「支払準備金」以外のお金を、別の銀行の預金口座へ…
前回の続きです。
このような仕組みがあるからこそ、銀行は、預金のかなりの部分を貸し出しに回すことができる。預金の一部をキープしておけば残りを貸し出しに回してもいいですよという制度のことを、部分準備制度という。
そして、貸し出しに回さずにキープしておく金額を支払準備と呼ぶ。支払いのために準備しておくお金、という意味である。この部分準備制度が、お金を増やすマジックの正体である。どうやってお金を増やすのかのタネ明かしをしていこう。
仮に、支払準備率が10%だったとする。そして、A銀行に預金が総額100億円あったとしよう。すると、A銀行は10億円(100億円×10%)を支払準備としてキープし、残りの90億円を貸し出しに回す。そして、貸し出された90億円は、また別の銀行の預金口座に預けられることになる。

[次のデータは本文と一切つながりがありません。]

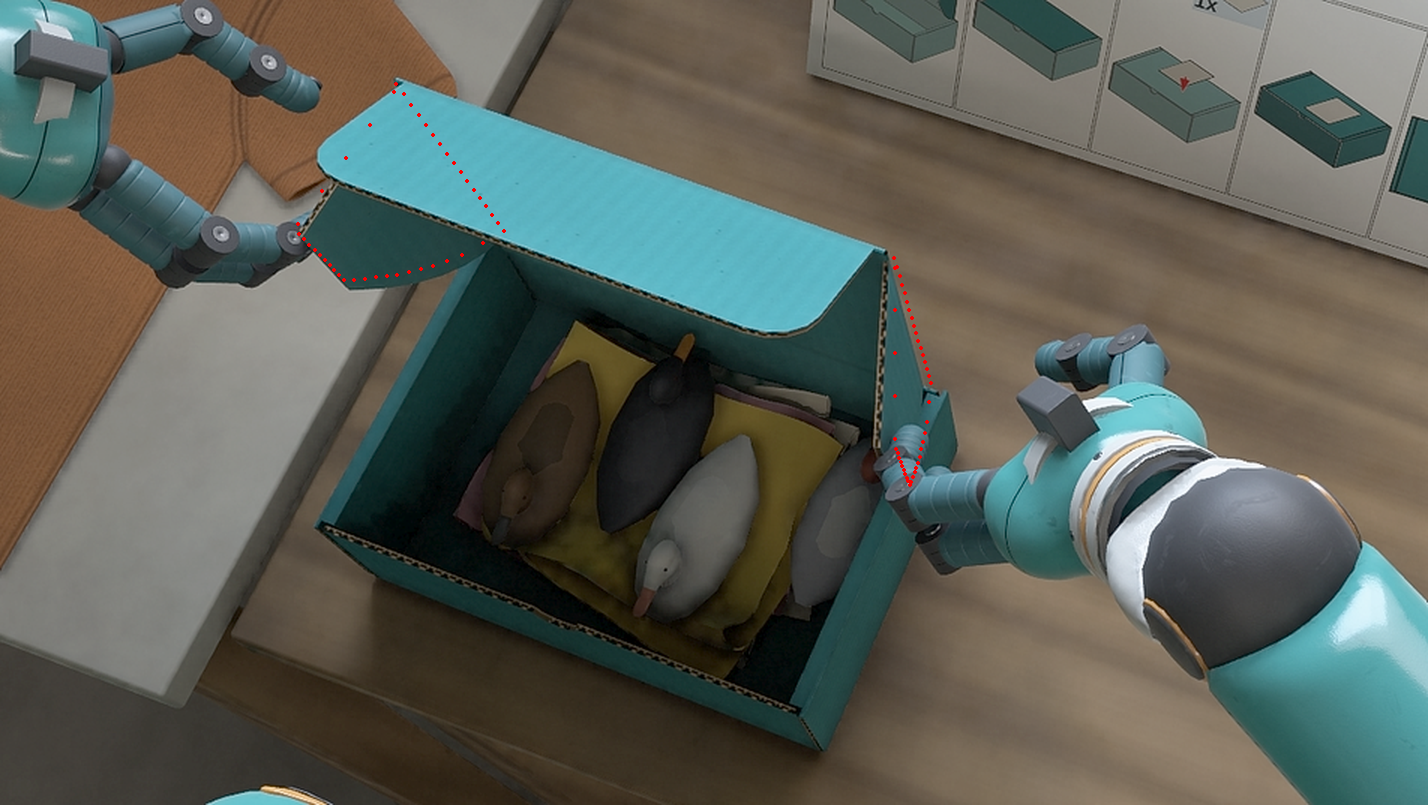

ここでは、仮にB銀行に預けられたとしよう。ここで、不思議なことが起こる。もともとは100億円だったのに、銀行の貸し出しという業務を通じて、A銀行とB銀行を合わせて190億円の預金があることになるのだ。
なぜこのようなことが起きるかを説明する。
もともとの100億円は、A銀行の預金者たちが預けたお金である。つまり、A銀行の預金口座の通帳残高を全部足し合わせると100億円になるわけだ。そして、A銀行が90億円貸し出した後も、この通帳残高の総額は100億円のままである。A銀行の預金者がお金を引き出したわけではないので、当たり前のことだ。
けれども、A銀行の中には現金は10億円しか残っていない。預金者の引き出しと預け入れは大数の法則によっておよそバランスするので、10億円準備しておけば十分対応できるというわけだ。
残りの90億円はどこへ行ったかというと、B銀行の預金口座に入っている。つまり、A銀行とB銀行の中にある現金の総額は100億円(A銀行:10億円、B銀行:90億円)だが、A銀行とB銀行の通帳残高の総額は190億円(A銀行:100億円、B銀行:90億円)になっているのだ。
さらにB銀行は、90億円のうち9億円(90億円×10%)を支払準備としてキープし、残りの81億円を貸し出しに回す。このとき、当然ながらB銀行の通帳残高は90億円のままである。しかし、B銀行の中には現金は9億円しか残っておらず、残り81億円はC銀行の預金となっている。
同じことが連鎖していって、お金はどんどん増えていく。世の中に出回る現金の総額は100億円で変わっていないが、A銀行、B銀行、C銀行・・・とすべての銀行を合わせたときの通帳残高の総額は増えていくわけだ。
最終的に、お金はどこまで膨らむのか?
最終的にはどこまで膨らむかというと、以下の式で計算される額までである。
世の中に出回ったお金=100億円+100億円×90%+100億円×90%×90%+・・・
要は、預金の9割が貸し出しに回り、その貸し出しは別の銀行の預金になって、その預金の9割がまた貸し出しに回って・・・ということがずっと続くので、すべての銀行の預金の合計値はこのような式で表されるのだ。
この計算を解くには、高校で習う等比数列の公式を使う必要がある。公式に当てはめると、答えは1千億円になる。つまり、100億円の現金が、1千億円の通帳残高を生み出したことになる。このように、銀行が世の中に出回るお金の量を何倍にも膨らませることを、信用創造という。